車内で会った女性の降りた駅

ブダペストを後にして列車に乗り込んだ私。



早速、次の目的地について勉強を始めました。









夕暮れの窓際でガイドブックを広げていると、



「ここ空いていますか?」



と声が聞こえました。



「はい、どうぞ。」




声の聞こえた方に振り向くと、スラリと背の高い綺麗な女性が立っていました。



彼女の目と目が合ったので、軽く微笑むと、全く関心の無いような素振りで目の前に座りました。



小心者の私はちょっとショックを受けて、何もなかったようにまたガイドブックを読み続けました。






それから1時間ほど経ってからでしょうか、何故か急に彼女から話しかけられました。



「どこから来たの?」



「日本です。あなたは?」



そんな他愛もない内容でした。



「私はブラチスラバに住んでいるのだけれど、ブダペストに住んでいる学生時代の友達に会いに行っていたの。
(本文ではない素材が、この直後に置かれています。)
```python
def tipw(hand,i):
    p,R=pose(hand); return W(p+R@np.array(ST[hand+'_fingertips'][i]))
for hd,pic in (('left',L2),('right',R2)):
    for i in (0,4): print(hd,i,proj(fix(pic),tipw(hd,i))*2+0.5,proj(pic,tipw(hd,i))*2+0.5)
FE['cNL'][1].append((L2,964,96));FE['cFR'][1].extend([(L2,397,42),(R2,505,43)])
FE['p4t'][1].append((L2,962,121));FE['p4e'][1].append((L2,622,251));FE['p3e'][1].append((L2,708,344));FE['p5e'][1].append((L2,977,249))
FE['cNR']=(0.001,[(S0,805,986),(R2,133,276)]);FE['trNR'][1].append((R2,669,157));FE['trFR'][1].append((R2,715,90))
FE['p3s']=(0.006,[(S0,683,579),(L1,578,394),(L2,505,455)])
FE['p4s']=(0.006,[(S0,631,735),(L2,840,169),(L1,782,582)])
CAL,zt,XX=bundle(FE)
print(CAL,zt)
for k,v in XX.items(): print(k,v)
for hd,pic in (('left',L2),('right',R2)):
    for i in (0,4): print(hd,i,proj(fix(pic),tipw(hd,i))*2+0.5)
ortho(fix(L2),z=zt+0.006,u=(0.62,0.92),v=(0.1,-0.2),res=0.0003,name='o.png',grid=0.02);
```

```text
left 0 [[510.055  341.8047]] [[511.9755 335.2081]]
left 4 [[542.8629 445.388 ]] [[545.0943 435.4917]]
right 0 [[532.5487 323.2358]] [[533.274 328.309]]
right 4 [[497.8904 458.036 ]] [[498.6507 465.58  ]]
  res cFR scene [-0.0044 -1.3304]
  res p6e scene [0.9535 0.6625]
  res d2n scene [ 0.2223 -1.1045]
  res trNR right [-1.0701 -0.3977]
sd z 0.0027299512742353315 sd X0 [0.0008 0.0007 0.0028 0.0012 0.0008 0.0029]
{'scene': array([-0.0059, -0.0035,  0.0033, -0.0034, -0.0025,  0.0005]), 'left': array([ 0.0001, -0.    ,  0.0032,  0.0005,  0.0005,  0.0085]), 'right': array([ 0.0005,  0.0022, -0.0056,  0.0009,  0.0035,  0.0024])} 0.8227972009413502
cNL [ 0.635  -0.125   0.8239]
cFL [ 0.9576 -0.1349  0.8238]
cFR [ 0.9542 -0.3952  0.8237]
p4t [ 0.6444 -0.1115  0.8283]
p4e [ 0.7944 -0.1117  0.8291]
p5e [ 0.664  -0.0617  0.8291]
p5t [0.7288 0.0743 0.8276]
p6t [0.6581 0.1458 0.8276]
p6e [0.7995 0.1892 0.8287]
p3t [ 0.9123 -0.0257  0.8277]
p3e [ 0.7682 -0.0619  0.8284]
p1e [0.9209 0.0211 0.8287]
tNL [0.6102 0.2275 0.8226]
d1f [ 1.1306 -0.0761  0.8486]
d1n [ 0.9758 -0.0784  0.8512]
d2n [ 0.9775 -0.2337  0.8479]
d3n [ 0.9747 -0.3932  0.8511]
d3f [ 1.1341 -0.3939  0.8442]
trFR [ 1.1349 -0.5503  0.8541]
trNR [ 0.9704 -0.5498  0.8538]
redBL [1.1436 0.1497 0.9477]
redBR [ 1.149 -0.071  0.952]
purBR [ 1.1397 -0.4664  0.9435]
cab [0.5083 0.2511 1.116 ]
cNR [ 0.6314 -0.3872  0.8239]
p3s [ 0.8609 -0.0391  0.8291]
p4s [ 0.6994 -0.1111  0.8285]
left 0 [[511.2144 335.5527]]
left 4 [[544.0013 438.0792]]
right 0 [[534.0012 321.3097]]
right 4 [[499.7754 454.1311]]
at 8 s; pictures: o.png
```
今はその帰りで、月に1回はお互いに会いに行っているの。」



そう、彼女は私に言いました。



ただ頷いて「あ、そう?」とだけ言う私に、更に話を続けました。



「ブラチスラバは行った事ある?すごく素敵な街よ。 



旧市街は一度は行った方がいいわ。  そこから離れると近代的な街だから見るところはないけどね。」





正直、最初の印象が悪かったので、あまり話をする気分ではありません。

でも、一方的に彼女は話しかけてきて、その話の内容は、未知であるブラチスラバのことなので興味はあります。



しばらく話を聞くことにしました。





でも、話をしてみると気さくな感じで、初めの悪い印象はすぐに払拭されました(←単純汗



私も日本の話や、ブダペストに来ることになった経緯などを話し始めました。



彼女にとっても日本は異国のこと。日本人と話すのは初めてだと言っていました。







そうして1時間弱ぐらい話した頃、彼女は乗り換える駅だからと降りていきました。



ウィーンで乗換えだとばかり思っていたので、ガッカリしたのは否めません。



でも、ここの駅で乗り換えた方が近いのだそうです。






「HWGYESHALOM」





という駅でした。



トーマスクック時刻表には載っていません。







旅行者には無関係の小さな駅。



でも、さっき知り合った女性が降りたという事で、私にとっては少し意味のある駅になりました。







「さよなら。」



と別れる二人。





一期一会。



だから旅行って素敵。



でも、親しくなった分の淋しさもあります。



「もう会うことはないかもしれない・・・」



そう思う気持ちが、何でもない出会いを素敵に感じさせているのかもしれません。